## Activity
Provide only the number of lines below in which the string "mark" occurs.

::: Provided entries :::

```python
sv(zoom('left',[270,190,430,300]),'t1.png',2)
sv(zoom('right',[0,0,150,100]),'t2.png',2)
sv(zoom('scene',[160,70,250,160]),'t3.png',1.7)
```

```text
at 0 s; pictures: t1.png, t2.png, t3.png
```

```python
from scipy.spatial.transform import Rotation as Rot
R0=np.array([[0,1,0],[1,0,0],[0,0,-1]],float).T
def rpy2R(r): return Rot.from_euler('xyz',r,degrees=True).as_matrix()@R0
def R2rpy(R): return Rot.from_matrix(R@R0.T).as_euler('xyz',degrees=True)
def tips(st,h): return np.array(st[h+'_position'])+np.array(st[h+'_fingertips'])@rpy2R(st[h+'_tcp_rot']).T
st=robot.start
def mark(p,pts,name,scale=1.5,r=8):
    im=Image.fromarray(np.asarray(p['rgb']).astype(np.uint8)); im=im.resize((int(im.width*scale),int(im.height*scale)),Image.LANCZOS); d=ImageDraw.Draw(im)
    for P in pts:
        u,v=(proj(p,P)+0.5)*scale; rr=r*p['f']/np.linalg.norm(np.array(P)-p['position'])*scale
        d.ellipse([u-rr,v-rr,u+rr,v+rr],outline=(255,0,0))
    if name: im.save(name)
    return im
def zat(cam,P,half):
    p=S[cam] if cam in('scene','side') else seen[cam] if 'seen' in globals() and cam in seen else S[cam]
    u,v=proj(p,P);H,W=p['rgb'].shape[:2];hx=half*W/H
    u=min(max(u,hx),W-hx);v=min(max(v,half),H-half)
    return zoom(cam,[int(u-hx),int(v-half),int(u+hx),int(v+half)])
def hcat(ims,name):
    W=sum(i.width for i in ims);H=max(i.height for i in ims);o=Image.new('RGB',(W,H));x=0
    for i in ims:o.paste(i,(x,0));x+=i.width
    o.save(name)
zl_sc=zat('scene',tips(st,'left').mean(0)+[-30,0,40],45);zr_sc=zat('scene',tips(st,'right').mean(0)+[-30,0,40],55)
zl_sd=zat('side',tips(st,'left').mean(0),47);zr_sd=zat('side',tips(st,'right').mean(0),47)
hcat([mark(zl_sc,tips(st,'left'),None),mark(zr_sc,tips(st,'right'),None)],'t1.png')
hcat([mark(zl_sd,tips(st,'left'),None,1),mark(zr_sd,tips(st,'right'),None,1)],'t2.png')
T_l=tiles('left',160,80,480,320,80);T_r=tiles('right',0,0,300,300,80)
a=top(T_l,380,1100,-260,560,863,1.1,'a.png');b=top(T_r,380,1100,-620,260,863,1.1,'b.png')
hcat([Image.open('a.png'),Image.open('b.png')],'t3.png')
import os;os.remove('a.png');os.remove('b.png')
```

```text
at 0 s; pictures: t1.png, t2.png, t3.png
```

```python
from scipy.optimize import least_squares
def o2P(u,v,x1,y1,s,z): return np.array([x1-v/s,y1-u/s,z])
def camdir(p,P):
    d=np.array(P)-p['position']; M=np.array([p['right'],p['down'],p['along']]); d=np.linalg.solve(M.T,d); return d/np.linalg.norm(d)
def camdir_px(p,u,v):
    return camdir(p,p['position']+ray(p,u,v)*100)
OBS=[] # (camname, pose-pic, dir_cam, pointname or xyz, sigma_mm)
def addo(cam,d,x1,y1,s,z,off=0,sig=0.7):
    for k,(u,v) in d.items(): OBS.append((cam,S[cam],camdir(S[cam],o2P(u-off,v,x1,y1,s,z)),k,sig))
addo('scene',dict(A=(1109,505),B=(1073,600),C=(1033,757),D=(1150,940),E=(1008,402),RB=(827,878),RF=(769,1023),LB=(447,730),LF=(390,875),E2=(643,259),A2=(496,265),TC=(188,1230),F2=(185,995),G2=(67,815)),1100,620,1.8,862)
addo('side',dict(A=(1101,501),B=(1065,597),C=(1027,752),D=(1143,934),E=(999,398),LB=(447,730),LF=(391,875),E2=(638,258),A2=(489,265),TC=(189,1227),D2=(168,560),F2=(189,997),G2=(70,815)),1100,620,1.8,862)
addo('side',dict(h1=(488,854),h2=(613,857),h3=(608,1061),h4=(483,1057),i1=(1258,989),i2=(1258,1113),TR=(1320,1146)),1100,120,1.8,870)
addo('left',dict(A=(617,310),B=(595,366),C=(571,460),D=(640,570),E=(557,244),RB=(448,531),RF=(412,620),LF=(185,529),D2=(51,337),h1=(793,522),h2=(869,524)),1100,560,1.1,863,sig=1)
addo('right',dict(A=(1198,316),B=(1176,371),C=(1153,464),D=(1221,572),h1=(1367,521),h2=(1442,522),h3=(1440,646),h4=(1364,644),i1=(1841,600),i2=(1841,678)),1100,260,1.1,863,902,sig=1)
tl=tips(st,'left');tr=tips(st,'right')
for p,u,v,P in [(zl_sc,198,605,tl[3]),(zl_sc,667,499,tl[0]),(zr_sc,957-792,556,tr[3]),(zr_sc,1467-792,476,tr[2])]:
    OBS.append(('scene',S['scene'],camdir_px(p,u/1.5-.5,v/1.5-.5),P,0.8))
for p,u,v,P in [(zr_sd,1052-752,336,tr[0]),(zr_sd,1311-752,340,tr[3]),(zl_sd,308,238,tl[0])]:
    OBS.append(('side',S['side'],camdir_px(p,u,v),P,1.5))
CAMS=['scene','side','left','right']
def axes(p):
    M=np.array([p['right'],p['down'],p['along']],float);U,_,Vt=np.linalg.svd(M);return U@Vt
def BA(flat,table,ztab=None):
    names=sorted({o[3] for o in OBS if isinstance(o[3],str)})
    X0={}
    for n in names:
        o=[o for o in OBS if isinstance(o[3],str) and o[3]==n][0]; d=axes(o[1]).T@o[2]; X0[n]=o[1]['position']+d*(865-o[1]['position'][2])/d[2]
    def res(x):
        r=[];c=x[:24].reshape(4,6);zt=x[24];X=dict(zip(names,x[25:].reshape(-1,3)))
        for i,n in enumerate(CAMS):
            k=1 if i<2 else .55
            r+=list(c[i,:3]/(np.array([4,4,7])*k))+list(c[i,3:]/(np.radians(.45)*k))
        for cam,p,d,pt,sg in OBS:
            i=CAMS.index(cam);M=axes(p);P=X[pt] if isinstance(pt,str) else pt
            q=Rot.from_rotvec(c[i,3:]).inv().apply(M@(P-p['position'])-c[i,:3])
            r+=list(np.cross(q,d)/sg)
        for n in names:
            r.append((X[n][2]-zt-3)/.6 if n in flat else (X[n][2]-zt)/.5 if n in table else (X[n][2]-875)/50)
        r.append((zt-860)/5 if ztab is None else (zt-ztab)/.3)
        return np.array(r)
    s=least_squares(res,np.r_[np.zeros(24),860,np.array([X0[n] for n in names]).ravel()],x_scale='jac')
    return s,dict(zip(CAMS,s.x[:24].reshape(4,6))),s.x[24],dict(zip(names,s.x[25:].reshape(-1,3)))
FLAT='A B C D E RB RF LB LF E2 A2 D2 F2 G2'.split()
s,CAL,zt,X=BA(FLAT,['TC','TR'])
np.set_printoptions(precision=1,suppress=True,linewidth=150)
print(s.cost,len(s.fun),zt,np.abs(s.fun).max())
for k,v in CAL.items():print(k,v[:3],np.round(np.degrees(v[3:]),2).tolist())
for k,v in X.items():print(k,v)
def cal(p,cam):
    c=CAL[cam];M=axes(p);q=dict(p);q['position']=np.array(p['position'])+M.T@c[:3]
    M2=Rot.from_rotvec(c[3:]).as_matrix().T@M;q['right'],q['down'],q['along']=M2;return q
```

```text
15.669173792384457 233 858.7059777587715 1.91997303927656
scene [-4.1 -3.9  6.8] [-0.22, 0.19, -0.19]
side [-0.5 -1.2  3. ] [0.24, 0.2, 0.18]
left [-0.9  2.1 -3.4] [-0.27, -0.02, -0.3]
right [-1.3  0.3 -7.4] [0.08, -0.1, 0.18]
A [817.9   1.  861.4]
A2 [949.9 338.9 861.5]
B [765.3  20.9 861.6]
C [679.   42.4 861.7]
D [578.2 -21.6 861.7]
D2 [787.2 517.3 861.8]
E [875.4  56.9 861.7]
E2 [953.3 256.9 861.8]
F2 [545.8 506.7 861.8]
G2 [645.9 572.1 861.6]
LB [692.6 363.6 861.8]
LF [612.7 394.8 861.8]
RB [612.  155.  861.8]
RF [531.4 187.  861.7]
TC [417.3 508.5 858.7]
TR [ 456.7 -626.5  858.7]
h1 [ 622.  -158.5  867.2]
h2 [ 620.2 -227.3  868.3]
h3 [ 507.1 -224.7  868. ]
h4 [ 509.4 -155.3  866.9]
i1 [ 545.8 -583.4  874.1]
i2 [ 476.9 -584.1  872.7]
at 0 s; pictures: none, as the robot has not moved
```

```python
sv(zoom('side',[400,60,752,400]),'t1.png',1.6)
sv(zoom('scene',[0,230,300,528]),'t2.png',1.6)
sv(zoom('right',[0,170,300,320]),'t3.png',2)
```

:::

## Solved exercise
3